Yamazaki H, Oda Y, Shimada T
Osaka Prefectural Institute of Public Health, Japan.
Mutat Res. 1992 Oct;272(2):183-92. doi: 10.1016/0165-1161(92)90046-o.
Using an O-acetyltransferase-overexpressing strain Salmonella typhimurium NM2009 we measured the activities for metabolic activation of several carcinogenic arylamines to genotoxic products by rat liver microsomal cytochrome P-450 enzymes, and compared them with the activities obtained in the original tester strain Salmonella typhimurium TA1535/pSK1002 or the O-acetyltransferase-defective strain Salmonella typhimurium NM2000. Since all of the tester strains had introduced the umuC'-'lacZ gene, we could detect the genotoxic activities by measuring bacterial beta-galactosidase activity resulting from the DNA damage. In the O-acetyltransferase-defective strain NM2000 most of the arylamines tested showed weak responses in inducing umu gene expression after metabolic activation by liver microsomes. The strain NM2009, on the other hand, was found to be highly sensitive towards a variety of aromatic amines, and these activities were greater than those seen in the original tester strain S. typhimurium TA1535/pSK1002. The chemicals which marked responses in strain NM2009 include 2-aminoanthracene, 6-aminochrysene, 2-aminofluorene, 2-acetylaminofluorene, 3-methoxy-4-aminoazobenzene, O-aminoazotoluene, Glu-P-1, Trp-P-2, A alpha C, MeA alpha C, MeIQ, MeIQx and IQ. Of these procarcinogens tested MeIQ, MeIQx and IQ also showed strong cytotoxic effects in S. typhimurium NM2009 after metabolic activation by liver microsomes. Only PhIP was the substrate showing similar responses in strains TA1535/pSK1002 and NM2009. The results with the reconstituted monooxygenase system containing purified cytochrome P-450 enzymes support the above findings obtained with the liver microsomal enzyme system. Thus, the usefulness of the newly developed strain NM2009 for the detection of reactive metabolites of several carcinogenic aromatic amines after metabolism by the liver microsomal cytochrome P-450-linked monooxygenase system has been ascertained.
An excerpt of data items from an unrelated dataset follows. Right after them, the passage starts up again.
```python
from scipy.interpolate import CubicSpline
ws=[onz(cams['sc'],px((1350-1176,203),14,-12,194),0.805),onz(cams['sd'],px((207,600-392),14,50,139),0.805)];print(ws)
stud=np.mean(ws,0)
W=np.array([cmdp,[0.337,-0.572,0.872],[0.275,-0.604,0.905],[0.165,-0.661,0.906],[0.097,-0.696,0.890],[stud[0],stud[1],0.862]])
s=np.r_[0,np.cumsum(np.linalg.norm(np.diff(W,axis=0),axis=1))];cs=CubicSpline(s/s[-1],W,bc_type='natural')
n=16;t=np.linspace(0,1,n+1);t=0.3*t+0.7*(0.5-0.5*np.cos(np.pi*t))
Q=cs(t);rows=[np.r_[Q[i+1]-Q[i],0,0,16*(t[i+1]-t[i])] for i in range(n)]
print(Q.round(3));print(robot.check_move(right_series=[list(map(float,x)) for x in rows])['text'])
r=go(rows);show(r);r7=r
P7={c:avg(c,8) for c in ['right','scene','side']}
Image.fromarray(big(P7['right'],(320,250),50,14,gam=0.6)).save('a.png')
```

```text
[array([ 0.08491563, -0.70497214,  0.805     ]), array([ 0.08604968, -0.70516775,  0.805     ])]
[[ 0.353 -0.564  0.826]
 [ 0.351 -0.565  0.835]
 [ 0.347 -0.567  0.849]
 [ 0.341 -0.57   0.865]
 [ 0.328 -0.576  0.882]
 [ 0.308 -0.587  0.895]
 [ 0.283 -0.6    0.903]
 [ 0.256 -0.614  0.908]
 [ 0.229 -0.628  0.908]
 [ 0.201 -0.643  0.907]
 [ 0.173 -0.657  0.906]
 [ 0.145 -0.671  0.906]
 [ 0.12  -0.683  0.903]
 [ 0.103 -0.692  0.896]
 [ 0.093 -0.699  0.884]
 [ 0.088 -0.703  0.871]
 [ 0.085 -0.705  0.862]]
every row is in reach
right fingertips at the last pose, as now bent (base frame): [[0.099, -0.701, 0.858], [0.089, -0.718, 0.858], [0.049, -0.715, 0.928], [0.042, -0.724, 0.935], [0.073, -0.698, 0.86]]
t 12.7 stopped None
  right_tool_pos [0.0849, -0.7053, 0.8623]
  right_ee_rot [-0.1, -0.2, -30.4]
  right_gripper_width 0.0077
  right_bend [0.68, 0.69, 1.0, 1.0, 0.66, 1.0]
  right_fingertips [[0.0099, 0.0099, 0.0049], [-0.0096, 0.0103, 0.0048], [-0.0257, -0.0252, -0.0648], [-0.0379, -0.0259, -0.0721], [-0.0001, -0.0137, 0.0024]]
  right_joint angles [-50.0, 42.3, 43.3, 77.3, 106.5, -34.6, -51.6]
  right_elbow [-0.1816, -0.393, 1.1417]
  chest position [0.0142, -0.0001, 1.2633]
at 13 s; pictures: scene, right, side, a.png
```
我们使用过表达O - 乙酰基转移酶的鼠伤寒沙门氏菌NM2009菌株,通过大鼠肝脏微粒体细胞色素P - 450酶来测定几种致癌芳胺代谢活化为遗传毒性产物的活性,并将其与原始测试菌株鼠伤寒沙门氏菌TA1535/pSK1002或O - 乙酰基转移酶缺陷型菌株鼠伤寒沙门氏菌NM2000中获得的活性进行比较。由于所有测试菌株都引入了umuC'-'lacZ基因,我们可以通过测量DNA损伤导致的细菌β - 半乳糖苷酶活性来检测遗传毒性活性。在O - 乙酰基转移酶缺陷型菌株NM2000中,大多数测试的芳胺在经肝脏微粒体代谢活化后诱导umu基因表达的反应较弱。另一方面,发现菌株NM2009对多种芳香胺高度敏感,并且这些活性大于原始测试菌株鼠伤寒沙门氏菌TA1535/pSK1002中的活性。在菌株NM2009中表现出明显反应的化学物质包括2 - 氨基蒽、6 - 氨基 Chrysene、2 - 氨基芴、2 - 乙酰氨基芴、3 - 甲氧基 - 4 - 氨基偶氮苯、O - 氨基偶氮甲苯、Glu - P - 1、Trp - P - 2、AαC、MeAαC、MeIQ、MeIQx和IQ。在这些测试的前致癌物中,MeIQ、MeIQx和IQ在经肝脏微粒体代谢活化后在鼠伤寒沙门氏菌NM2009中也表现出强烈的细胞毒性作用。只有PhIP是在菌株TA1535/pSK1002和NM2009中表现出相似反应的底物。含有纯化细胞色素P - 450酶的重组单加氧酶系统的结果支持了上述在肝脏微粒体酶系统中获得的发现。因此,已确定新开发的菌株NM2009在检测几种致癌芳香胺经肝脏微粒体细胞色素P - 450连接的单加氧酶系统代谢后的反应性代谢产物方面的有用性。